PD-1/PD-L1 blockade

PD-1/PD-L1 blockade

Overview

PD-1/PD-L1 blockade refers to therapeutic inhibition of the programmed cell death protein 1 (PD-1) receptor and its ligand PD-L1, an immune checkpoint axis that normally restrains T-cell activation. In physiology, this pathway helps maintain peripheral immune tolerance and limits excessive inflammation. In cancer and some inflammatory settings, however, PD-1/PD-L1 signaling can be co-opted to suppress cytotoxic T-cell function, promote T-cell dysfunction, and support immune escape.

As a biomedical target, PD-1/PD-L1 blockade is most widely associated with immunotherapy, but recent studies also examine its role in non-oncologic immune dysregulation, including sepsis. Across these contexts, blockade of the pathway is investigated as a way to restore immune homeostasis, enhance anti-tumor immunity, and counteract immunosuppression. Related mechanisms in the recent literature include PD-L1-mediated suppression of cytotoxic CD8+ T cells, PD-1-associated T-cell dysfunction in multiple myeloma, and checkpoint modulation alongside pathways such as STAT3 and β-catenin.

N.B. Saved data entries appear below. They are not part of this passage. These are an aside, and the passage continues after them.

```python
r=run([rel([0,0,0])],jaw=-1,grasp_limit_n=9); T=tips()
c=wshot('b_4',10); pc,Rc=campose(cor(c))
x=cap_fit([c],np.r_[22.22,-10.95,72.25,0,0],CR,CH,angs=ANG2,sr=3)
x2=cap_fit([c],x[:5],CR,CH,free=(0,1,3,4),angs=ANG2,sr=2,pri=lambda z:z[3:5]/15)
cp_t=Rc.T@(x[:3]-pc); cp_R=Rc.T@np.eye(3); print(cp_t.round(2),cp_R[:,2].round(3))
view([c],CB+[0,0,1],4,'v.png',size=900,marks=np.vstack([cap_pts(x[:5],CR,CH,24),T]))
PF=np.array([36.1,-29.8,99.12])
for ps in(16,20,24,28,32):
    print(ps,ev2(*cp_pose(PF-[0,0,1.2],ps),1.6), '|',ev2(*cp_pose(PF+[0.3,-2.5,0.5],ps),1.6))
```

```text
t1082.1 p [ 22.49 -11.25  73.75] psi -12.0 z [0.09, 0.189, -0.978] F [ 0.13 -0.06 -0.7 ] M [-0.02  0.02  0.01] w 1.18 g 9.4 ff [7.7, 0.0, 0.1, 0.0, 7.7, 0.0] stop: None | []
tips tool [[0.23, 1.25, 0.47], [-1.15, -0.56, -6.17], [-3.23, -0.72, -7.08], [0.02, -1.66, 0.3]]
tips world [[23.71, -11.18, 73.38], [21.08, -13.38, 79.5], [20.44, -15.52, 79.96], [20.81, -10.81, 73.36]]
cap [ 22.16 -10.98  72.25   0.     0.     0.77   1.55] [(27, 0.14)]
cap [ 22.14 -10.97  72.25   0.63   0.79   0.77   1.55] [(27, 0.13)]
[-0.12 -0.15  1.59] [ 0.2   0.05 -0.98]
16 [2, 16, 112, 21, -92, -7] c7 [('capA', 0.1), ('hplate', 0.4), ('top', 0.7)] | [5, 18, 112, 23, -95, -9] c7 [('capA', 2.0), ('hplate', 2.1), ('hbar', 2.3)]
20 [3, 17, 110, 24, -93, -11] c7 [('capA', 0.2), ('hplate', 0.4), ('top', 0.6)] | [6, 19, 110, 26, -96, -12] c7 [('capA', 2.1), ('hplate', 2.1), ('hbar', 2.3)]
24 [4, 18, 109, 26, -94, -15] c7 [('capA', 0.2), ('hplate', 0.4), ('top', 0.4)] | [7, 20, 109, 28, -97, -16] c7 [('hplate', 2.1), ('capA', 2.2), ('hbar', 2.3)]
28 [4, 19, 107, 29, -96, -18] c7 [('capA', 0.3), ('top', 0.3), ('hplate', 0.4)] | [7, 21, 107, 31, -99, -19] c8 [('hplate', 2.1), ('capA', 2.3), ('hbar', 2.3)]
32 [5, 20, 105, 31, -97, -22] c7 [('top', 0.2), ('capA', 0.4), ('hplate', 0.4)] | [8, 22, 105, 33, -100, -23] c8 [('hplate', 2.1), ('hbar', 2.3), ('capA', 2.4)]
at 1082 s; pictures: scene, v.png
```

Focus of Latest Publications

Recent investigations have focused on overcoming resistance to PD-1/PD-L1 blockade through rational combination therapies and temporal sequencing. Sequential treatment with axitinib (VEGFR inhibitor) followed by survivin vaccination and PD-1 blockade achieved high complete response rates in renal cell carcinoma by coordinating vascular reprogramming, antigen-specific priming, and checkpoint release. Intratumoral sodium bicarbonate combined with anti-PD-1 therapy (tislelizumab) in hepatocellular carcinoma elicited 93.3% objective response rate and exceptionally long median progression-free survival (31 months) by triggering immunogenic cell death and dendritic cell activation. Anti-CTLA-4 combined with PD-1 blockade prevented metastasis in immunotherapy-resistant pancreatic cancer by expanding CD4+ T cells with progenitor phenotype and restoring MHC-I expression. Chemical modulators synergized with checkpoint blockade across multiple malignancies: CDK1/Cyclin B1 inhibition in pancreatic cancer, EFHD2 inhibition in colorectal cancer, nanocrystalline berberine in ovarian cancer, and β-catenin palmitoylation inhibition in colorectal cancer each produced superior tumor control when combined with PD-1/PD-L1 blockade.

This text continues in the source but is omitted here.